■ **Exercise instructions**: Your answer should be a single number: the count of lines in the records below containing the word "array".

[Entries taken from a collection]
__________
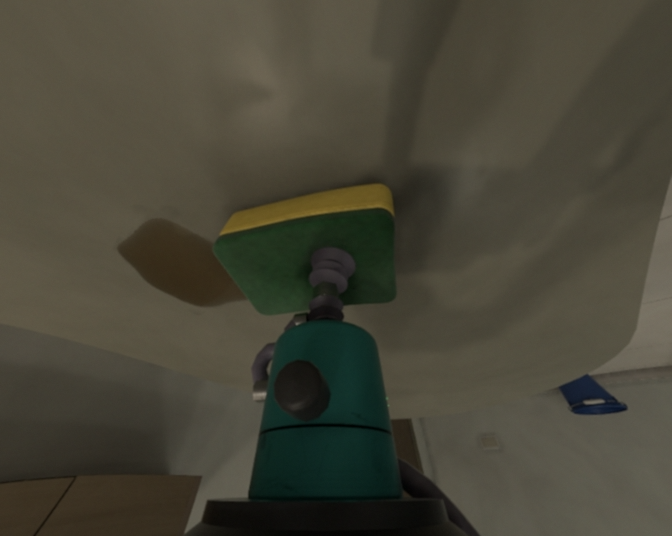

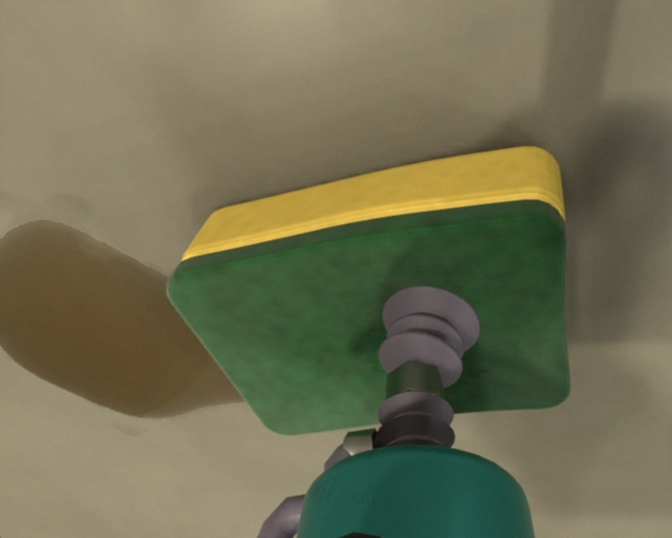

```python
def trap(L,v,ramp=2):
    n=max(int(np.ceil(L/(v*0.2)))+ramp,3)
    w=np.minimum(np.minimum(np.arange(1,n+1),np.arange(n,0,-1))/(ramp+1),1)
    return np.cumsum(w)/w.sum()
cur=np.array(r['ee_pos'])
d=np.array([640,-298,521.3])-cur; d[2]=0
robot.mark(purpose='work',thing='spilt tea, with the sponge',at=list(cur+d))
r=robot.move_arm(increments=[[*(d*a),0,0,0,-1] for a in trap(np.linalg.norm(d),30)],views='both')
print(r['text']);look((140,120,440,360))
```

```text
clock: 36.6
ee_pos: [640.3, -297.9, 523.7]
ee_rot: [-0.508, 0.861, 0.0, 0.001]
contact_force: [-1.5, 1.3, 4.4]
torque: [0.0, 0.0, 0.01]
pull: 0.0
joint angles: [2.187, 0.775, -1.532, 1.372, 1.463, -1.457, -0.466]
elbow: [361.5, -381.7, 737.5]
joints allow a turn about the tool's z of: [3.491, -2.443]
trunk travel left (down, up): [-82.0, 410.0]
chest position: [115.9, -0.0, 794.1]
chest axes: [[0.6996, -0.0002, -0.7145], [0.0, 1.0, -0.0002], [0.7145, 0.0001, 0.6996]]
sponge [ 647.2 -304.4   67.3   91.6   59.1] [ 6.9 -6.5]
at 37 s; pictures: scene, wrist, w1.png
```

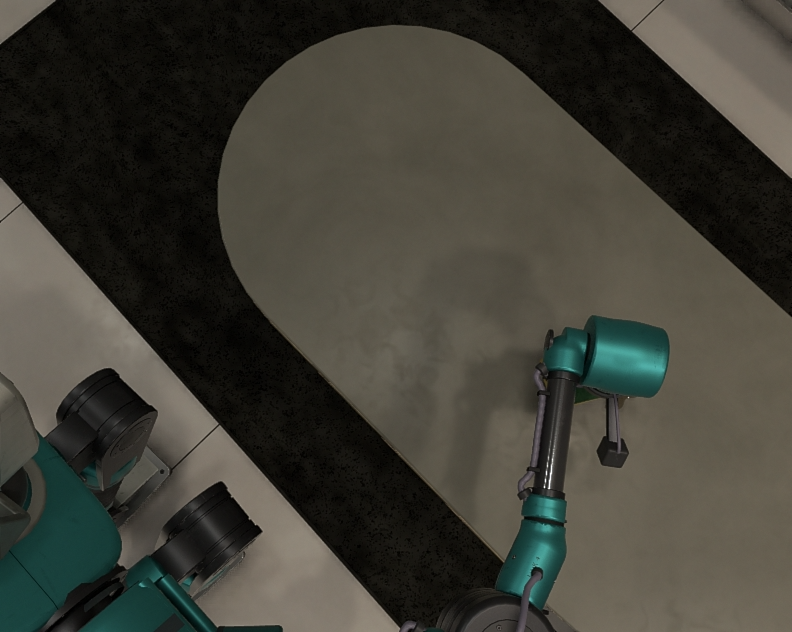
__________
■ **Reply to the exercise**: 2